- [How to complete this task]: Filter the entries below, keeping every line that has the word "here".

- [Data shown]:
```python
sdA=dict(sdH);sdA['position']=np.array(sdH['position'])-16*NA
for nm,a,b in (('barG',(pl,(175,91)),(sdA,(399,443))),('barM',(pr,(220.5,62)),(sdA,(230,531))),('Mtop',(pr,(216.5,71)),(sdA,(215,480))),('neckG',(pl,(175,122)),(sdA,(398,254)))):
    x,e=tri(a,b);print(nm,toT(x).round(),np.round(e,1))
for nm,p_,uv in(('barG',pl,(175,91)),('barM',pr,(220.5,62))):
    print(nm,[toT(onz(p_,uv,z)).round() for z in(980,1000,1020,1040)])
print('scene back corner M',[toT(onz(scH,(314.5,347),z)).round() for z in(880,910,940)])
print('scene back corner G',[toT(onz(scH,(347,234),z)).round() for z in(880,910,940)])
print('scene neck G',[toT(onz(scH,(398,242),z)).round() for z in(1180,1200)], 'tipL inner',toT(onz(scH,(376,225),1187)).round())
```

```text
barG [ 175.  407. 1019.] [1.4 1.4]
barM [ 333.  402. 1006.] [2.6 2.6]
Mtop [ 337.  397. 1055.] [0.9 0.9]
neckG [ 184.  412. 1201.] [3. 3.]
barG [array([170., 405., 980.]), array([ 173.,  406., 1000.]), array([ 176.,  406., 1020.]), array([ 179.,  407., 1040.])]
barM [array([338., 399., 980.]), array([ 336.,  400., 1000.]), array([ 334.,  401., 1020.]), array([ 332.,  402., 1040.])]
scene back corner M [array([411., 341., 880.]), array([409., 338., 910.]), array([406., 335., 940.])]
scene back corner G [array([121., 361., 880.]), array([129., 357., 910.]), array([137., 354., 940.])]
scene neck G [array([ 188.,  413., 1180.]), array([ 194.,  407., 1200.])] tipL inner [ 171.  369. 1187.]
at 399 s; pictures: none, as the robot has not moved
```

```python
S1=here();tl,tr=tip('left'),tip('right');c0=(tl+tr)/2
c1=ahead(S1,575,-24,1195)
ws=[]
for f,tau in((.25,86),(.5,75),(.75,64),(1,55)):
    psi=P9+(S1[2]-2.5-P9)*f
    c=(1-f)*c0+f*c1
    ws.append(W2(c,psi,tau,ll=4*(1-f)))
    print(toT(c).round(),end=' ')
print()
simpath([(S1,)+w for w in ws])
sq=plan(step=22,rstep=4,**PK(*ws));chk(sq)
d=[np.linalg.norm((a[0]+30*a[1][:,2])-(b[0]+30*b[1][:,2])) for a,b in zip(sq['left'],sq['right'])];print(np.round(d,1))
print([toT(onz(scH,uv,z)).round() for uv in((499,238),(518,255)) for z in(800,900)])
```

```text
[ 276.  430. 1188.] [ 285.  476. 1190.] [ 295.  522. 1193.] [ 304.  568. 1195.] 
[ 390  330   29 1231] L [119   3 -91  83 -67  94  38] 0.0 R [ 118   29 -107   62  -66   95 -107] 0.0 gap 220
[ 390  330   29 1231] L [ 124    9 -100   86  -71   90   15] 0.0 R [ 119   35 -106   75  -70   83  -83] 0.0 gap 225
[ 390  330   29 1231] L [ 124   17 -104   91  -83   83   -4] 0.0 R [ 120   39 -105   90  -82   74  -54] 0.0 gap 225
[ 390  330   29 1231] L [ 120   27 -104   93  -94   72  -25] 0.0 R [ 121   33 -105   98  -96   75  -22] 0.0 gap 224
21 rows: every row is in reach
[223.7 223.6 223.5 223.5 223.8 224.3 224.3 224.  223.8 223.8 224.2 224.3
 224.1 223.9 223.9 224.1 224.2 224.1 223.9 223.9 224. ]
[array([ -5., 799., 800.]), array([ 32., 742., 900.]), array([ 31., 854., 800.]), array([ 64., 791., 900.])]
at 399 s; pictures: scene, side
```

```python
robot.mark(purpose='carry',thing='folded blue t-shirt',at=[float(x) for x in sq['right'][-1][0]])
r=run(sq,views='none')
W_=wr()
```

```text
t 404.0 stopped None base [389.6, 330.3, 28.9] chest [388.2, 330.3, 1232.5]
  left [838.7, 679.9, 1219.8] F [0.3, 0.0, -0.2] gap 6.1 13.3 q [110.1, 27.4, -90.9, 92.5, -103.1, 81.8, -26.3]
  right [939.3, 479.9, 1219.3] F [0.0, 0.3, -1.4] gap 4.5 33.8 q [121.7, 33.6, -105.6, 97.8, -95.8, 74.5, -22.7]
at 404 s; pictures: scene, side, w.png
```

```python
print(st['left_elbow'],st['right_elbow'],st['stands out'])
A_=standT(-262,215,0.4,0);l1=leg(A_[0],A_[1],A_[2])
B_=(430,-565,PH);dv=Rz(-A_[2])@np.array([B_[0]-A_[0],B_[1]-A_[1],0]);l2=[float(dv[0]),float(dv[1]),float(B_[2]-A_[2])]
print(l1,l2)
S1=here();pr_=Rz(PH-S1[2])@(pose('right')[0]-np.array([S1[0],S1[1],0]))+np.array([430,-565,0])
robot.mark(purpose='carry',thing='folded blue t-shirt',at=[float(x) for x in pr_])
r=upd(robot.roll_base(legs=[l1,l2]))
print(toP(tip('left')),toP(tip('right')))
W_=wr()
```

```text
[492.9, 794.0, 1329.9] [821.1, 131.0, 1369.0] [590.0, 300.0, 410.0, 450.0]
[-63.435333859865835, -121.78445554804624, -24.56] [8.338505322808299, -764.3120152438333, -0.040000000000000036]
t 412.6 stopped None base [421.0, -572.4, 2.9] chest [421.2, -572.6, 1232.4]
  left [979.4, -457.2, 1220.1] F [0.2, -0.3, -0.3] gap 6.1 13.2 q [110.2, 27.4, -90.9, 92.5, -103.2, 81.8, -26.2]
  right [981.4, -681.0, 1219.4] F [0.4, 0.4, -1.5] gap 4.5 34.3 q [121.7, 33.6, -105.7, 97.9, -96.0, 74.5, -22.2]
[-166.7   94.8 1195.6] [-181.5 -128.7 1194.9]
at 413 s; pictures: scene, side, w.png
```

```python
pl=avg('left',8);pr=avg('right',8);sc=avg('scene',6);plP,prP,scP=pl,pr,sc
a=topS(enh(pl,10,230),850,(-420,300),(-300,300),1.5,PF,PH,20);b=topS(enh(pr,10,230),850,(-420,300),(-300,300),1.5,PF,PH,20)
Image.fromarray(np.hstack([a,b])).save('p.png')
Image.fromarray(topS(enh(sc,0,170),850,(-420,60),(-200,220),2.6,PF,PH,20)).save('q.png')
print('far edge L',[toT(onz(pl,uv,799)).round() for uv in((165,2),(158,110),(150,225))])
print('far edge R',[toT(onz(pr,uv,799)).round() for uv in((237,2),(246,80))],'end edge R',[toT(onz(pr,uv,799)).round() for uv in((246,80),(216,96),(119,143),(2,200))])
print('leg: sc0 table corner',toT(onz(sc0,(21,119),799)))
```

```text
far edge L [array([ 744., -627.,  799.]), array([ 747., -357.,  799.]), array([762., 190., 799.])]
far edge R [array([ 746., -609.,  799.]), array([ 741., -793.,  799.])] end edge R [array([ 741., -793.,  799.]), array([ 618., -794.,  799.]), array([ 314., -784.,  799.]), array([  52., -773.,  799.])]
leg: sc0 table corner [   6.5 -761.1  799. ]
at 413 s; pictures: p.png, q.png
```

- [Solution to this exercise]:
S1=here();tl,tr=tip('left'),tip('right');c0=(tl+tr)/2
S1=here();pr_=Rz(PH-S1[2])@(pose('right')[0]-np.array([S1[0],S1[1],0]))+np.array([430,-565,0])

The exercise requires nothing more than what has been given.